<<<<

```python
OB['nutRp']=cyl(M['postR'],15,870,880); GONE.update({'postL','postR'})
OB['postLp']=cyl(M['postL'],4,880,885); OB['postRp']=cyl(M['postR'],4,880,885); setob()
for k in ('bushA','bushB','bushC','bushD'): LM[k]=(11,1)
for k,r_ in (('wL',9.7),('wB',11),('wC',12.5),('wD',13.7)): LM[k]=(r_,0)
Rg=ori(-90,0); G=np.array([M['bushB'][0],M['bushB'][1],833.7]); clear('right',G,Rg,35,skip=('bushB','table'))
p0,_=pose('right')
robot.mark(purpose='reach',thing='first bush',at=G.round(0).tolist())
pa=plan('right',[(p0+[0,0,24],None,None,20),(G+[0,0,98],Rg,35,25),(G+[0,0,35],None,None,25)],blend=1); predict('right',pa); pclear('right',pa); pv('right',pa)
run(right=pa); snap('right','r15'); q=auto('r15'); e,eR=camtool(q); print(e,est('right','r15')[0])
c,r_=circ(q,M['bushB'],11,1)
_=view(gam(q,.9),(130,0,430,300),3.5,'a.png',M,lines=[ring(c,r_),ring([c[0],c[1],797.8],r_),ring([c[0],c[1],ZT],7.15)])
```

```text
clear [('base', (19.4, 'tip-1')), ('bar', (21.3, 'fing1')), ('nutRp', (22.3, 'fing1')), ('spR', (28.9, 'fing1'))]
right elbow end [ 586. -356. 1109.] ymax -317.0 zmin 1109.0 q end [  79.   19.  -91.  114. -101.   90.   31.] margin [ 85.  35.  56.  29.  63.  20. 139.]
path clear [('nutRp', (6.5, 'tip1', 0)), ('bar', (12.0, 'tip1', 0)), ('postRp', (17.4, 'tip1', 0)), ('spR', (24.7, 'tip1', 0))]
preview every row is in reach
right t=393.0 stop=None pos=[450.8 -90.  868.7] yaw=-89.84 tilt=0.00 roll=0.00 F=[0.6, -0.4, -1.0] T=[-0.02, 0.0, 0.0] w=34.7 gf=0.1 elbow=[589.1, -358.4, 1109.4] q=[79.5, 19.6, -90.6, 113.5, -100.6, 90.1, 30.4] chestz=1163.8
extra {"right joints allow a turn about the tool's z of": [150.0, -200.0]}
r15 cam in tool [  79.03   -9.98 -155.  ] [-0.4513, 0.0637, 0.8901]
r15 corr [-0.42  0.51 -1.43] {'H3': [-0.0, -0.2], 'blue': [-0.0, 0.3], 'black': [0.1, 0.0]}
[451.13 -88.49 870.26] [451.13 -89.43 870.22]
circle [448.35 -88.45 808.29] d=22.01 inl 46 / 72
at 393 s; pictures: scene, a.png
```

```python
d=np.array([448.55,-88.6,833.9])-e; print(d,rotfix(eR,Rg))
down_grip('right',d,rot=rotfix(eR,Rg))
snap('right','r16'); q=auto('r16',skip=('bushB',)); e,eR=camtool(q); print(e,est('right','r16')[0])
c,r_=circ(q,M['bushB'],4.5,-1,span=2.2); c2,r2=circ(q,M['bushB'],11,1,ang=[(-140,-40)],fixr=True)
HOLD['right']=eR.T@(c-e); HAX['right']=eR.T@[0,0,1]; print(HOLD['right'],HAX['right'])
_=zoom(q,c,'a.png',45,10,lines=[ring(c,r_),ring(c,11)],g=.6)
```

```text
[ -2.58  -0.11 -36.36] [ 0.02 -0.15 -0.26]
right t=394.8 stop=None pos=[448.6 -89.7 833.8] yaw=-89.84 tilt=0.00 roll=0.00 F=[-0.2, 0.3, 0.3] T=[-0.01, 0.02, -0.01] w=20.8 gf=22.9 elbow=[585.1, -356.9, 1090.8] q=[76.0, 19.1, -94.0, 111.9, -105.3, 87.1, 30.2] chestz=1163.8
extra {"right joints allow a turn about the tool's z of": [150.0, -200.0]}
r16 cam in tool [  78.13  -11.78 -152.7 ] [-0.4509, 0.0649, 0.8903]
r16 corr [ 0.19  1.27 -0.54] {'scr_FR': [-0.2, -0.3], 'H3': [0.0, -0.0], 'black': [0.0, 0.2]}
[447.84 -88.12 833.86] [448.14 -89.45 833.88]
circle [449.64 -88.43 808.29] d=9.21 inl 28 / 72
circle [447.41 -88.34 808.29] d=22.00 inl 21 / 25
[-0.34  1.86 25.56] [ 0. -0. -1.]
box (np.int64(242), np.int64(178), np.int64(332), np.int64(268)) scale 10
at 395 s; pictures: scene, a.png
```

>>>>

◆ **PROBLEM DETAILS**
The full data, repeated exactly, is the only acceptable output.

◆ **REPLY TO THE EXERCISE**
```python
OB['nutRp']=cyl(M['postR'],15,870,880); GONE.update({'postL','postR'})
OB['postLp']=cyl(M['postL'],4,880,885); OB['postRp']=cyl(M['postR'],4,880,885); setob()
for k in ('bushA','bushB','bushC','bushD'): LM[k]=(11,1)
for k,r_ in (('wL',9.7),('wB',11),('wC',12.5),('wD',13.7)): LM[k]=(r_,0)
Rg=ori(-90,0); G=np.array([M['bushB'][0],M['bushB'][1],833.7]); clear('right',G,Rg,35,skip=('bushB','table'))
p0,_=pose('right')
robot.mark(purpose='reach',thing='first bush',at=G.round(0).tolist())
pa=plan('right',[(p0+[0,0,24],None,None,20),(G+[0,0,98],Rg,35,25),(G+[0,0,35],None,None,25)],blend=1); predict('right',pa); pclear('right',pa); pv('right',pa)
run(right=pa); snap('right','r15'); q=auto('r15'); e,eR=camtool(q); print(e,est('right','r15')[0])
c,r_=circ(q,M['bushB'],11,1)
_=view(gam(q,.9),(130,0,430,300),3.5,'a.png',M,lines=[ring(c,r_),ring([c[0],c[1],797.8],r_),ring([c[0],c[1],ZT],7.15)])
```

```text
clear [('base', (19.4, 'tip-1')), ('bar', (21.3, 'fing1')), ('nutRp', (22.3, 'fing1')), ('spR', (28.9, 'fing1'))]
right elbow end [ 586. -356. 1109.] ymax -317.0 zmin 1109.0 q end [  79.   19.  -91.  114. -101.   90.   31.] margin [ 85.  35.  56.  29.  63.  20. 139.]
path clear [('nutRp', (6.5, 'tip1', 0)), ('bar', (12.0, 'tip1', 0)), ('postRp', (17.4, 'tip1', 0)), ('spR', (24.7, 'tip1', 0))]
preview every row is in reach
right t=393.0 stop=None pos=[450.8 -90.  868.7] yaw=-89.84 tilt=0.00 roll=0.00 F=[0.6, -0.4, -1.0] T=[-0.02, 0.0, 0.0] w=34.7 gf=0.1 elbow=[589.1, -358.4, 1109.4] q=[79.5, 19.6, -90.6, 113.5, -100.6, 90.1, 30.4] chestz=1163.8
extra {"right joints allow a turn about the tool's z of": [150.0, -200.0]}
r15 cam in tool [  79.03   -9.98 -155.  ] [-0.4513, 0.0637, 0.8901]
r15 corr [-0.42  0.51 -1.43] {'H3': [-0.0, -0.2], 'blue': [-0.0, 0.3], 'black': [0.1, 0.0]}
[451.13 -88.49 870.26] [451.13 -89.43 870.22]
circle [448.35 -88.45 808.29] d=22.01 inl 46 / 72
at 393 s; pictures: scene, a.png
```

```python
d=np.array([448.55,-88.6,833.9])-e; print(d,rotfix(eR,Rg))
down_grip('right',d,rot=rotfix(eR,Rg))
snap('right','r16'); q=auto('r16',skip=('bushB',)); e,eR=camtool(q); print(e,est('right','r16')[0])
c,r_=circ(q,M['bushB'],4.5,-1,span=2.2); c2,r2=circ(q,M['bushB'],11,1,ang=[(-140,-40)],fixr=True)
HOLD['right']=eR.T@(c-e); HAX['right']=eR.T@[0,0,1]; print(HOLD['right'],HAX['right'])
_=zoom(q,c,'a.png',45,10,lines=[ring(c,r_),ring(c,11)],g=.6)
```

```text
[ -2.58  -0.11 -36.36] [ 0.02 -0.15 -0.26]
right t=394.8 stop=None pos=[448.6 -89.7 833.8] yaw=-89.84 tilt=0.00 roll=0.00 F=[-0.2, 0.3, 0.3] T=[-0.01, 0.02, -0.01] w=20.8 gf=22.9 elbow=[585.1, -356.9, 1090.8] q=[76.0, 19.1, -94.0, 111.9, -105.3, 87.1, 30.2] chestz=1163.8
extra {"right joints allow a turn about the tool's z of": [150.0, -200.0]}
r16 cam in tool [  78.13  -11.78 -152.7 ] [-0.4509, 0.0649, 0.8903]
r16 corr [ 0.19  1.27 -0.54] {'scr_FR': [-0.2, -0.3], 'H3': [0.0, -0.0], 'black': [0.0, 0.2]}
[447.84 -88.12 833.86] [448.14 -89.45 833.88]
circle [449.64 -88.43 808.29] d=9.21 inl 28 / 72
circle [447.41 -88.34 808.29] d=22.00 inl 21 / 25
[-0.34  1.86 25.56] [ 0. -0. -1.]
box (np.int64(242), np.int64(178), np.int64(332), np.int64(268)) scale 10
at 395 s; pictures: scene, a.png
```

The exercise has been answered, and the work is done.